Resulullah'tan (s.a.a) şöyle nakledilmiştir: "Ben güneş gibiyim, Ali ay ve Ehlibeyt'im yıldızlar gibi; onlardan hangisine uyarsanız, hidâyet bulursunuz."
 
İlk Yaratılışının Nuru

●İmâm Rıza (a.s) kanalıyla babalarından şöyle nakledilmiştir; Hz. Resulullah (s.a.a. ) buyurdu:
"Ben ve Ali bir nurdan yaratıldık."[1]
● İbn Abbâs'tan rivâyet edilmiştir; Resulullah'ın (s.a.a) Hz. Ali'ye (a.s) şöyle buyurduğunu duydum:
"Ben ve sen, Allah-u Teâlâ'nın nurundan yaratıldık!"[2]
● Selmân-ı Fârisî'den nakledilmiştir; Habib'im Resulullah'ın (s.a.a) şöyle buyurduğunu duydum:
"Adem yaratılmadan 14 bin yıl önce, ben ve Ali, Allah (azze ve celle)'nin huzurunda bir nur idik. Allah Adem'i yarattığında, o nuru Allah ikiye böldü; onun bir parçası ben, diğer parçası ise Ali'dir."[3]

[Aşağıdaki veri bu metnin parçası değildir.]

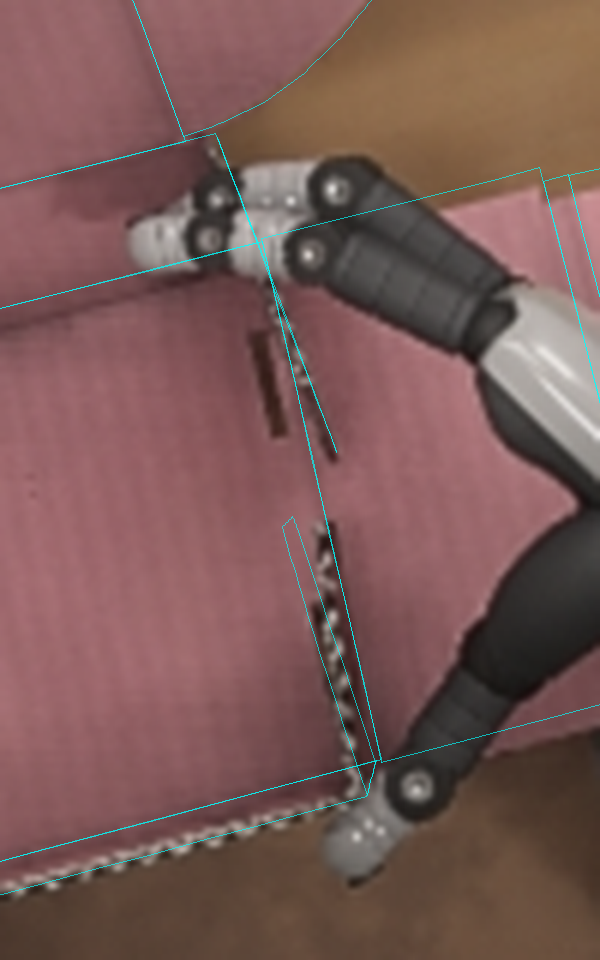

●Resulullah (s.a.a): "Cebrâîl bana gelerek dedi ki: 'Ey Muhammed, sana sırâttan neyle geçebileceğini müjdeleyeyim mi? Ben 'Evet' dediğimde, şöyle dedi: 'Sen, Allah'ın nuru ile geçeceksin; Ali de senin nurun ile geçecek; senin nurun Allah'ın nurundandır; ümmetin de Ali'nin nuru ile geçecektir; Ali'nin nuru da senin nurundandır. Allah bir kimse için Ali'nin nurundan bir nasip karar kılmazsa, onun nuru olmaz."[4]

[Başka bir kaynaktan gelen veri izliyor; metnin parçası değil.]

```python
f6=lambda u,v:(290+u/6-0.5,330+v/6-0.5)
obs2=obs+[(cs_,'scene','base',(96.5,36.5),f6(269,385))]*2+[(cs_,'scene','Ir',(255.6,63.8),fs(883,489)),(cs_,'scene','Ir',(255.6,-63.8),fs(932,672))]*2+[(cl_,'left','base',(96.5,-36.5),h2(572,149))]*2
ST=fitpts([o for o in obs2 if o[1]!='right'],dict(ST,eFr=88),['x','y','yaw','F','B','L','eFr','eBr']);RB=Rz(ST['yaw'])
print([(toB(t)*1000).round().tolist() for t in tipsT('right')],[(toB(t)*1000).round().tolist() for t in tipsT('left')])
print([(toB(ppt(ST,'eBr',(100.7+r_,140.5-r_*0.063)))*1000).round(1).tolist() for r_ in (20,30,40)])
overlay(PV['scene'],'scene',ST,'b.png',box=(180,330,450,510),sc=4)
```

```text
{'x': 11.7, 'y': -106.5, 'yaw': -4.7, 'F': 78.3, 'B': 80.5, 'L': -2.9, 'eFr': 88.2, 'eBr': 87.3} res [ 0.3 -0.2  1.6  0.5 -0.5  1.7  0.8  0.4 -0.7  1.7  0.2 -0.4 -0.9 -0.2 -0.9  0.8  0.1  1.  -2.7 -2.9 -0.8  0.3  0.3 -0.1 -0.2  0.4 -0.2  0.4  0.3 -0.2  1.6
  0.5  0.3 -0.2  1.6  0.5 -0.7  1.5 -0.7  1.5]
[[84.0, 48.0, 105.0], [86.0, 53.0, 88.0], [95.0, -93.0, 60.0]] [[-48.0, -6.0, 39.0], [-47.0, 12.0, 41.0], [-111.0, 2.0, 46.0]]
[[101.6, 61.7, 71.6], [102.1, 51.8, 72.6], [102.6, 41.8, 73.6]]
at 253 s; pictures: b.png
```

●Senetli bir şekilde Ali b. Ebî Tâlib'ten (a.s) Resulullah'ın (s.a.a.) şöyle buyurduğu nakledilmiştir:
"Ya Ali, insanlar farklı ağaçlardan yaratılmışlardır; ben ve sen ise bir ağaçtan yaratıldık. Ben o ağacın kökü , sen onun gövdesi, Hasan ve Hüseyin ise onun dallarıdır; Şîalarımız ise onun yaprakları. O hâlde kim o ağacın dallarından birisine tutunursa, Allah onu cennete götürür."[5] 

 
Üstünlük ve Meziyetleri

●Senetli bir şekilde İmâm Cafer-i Sâdık'tan (a.s) şöyle nakledilmiştir:
"Resulullah (s.a.a), kendi eliyle Ali'nin (a.s) başına sarık sardı. Onun bir ucunu ön tarafından sarkıttı; diğer tarafını ise dört parmak kısa olarak arkasından sarkıttı. Sonra 'Arkanı dön' dedi; o da arkasını döndü. Daha sonra 'Önünü dön' buyurdu; o da önünü döndü. Bunun üzerine şöyle buyurdu: 'Meleklerin tacı böyledir."[6]

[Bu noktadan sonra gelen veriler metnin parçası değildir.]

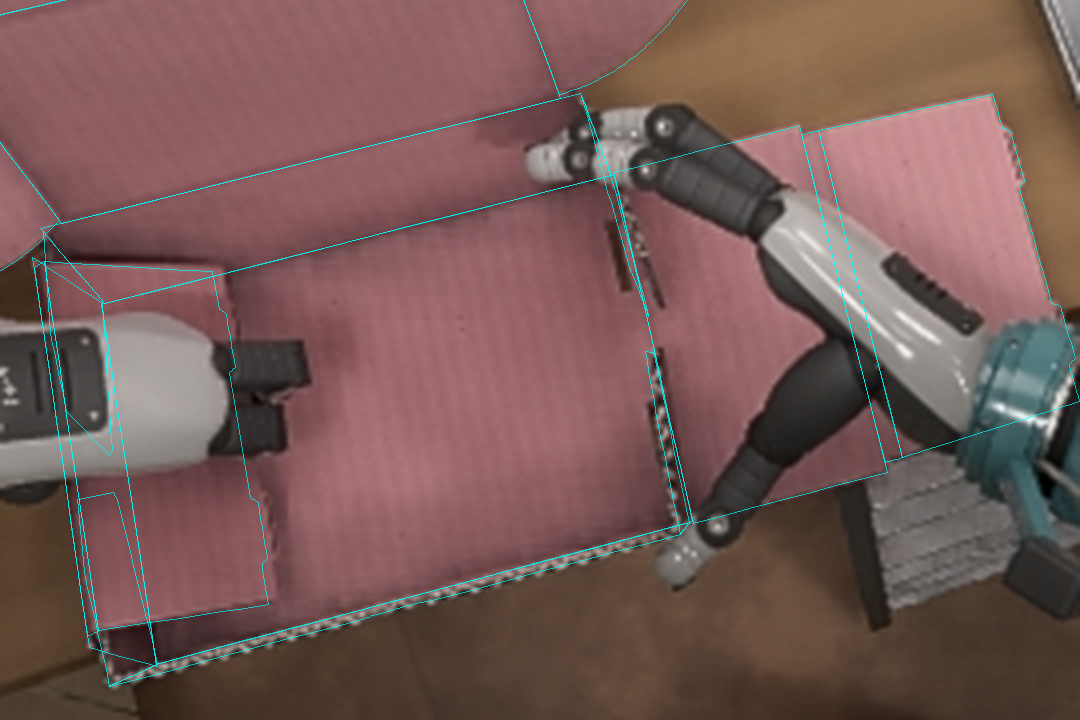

● Resulullah'tan (s.a.a) şöyle nakledilmiştir: "Ben güneş gibiyim, Ali ay ve Ehlibeyt'im yıldızlar gibi; onlardan hangisine uyarsanız, hidâyet bulursunuz."[7]
●Resulullah (s.a.a): " Allah indinde ümmetimin en üstünü Ali'dir."[8]
●Resulullah'tan (s.a.a) şöyle nakledilmiştir:
"Allah katında insanların en üstün meziyete sahip olanı Ali'dir."[9]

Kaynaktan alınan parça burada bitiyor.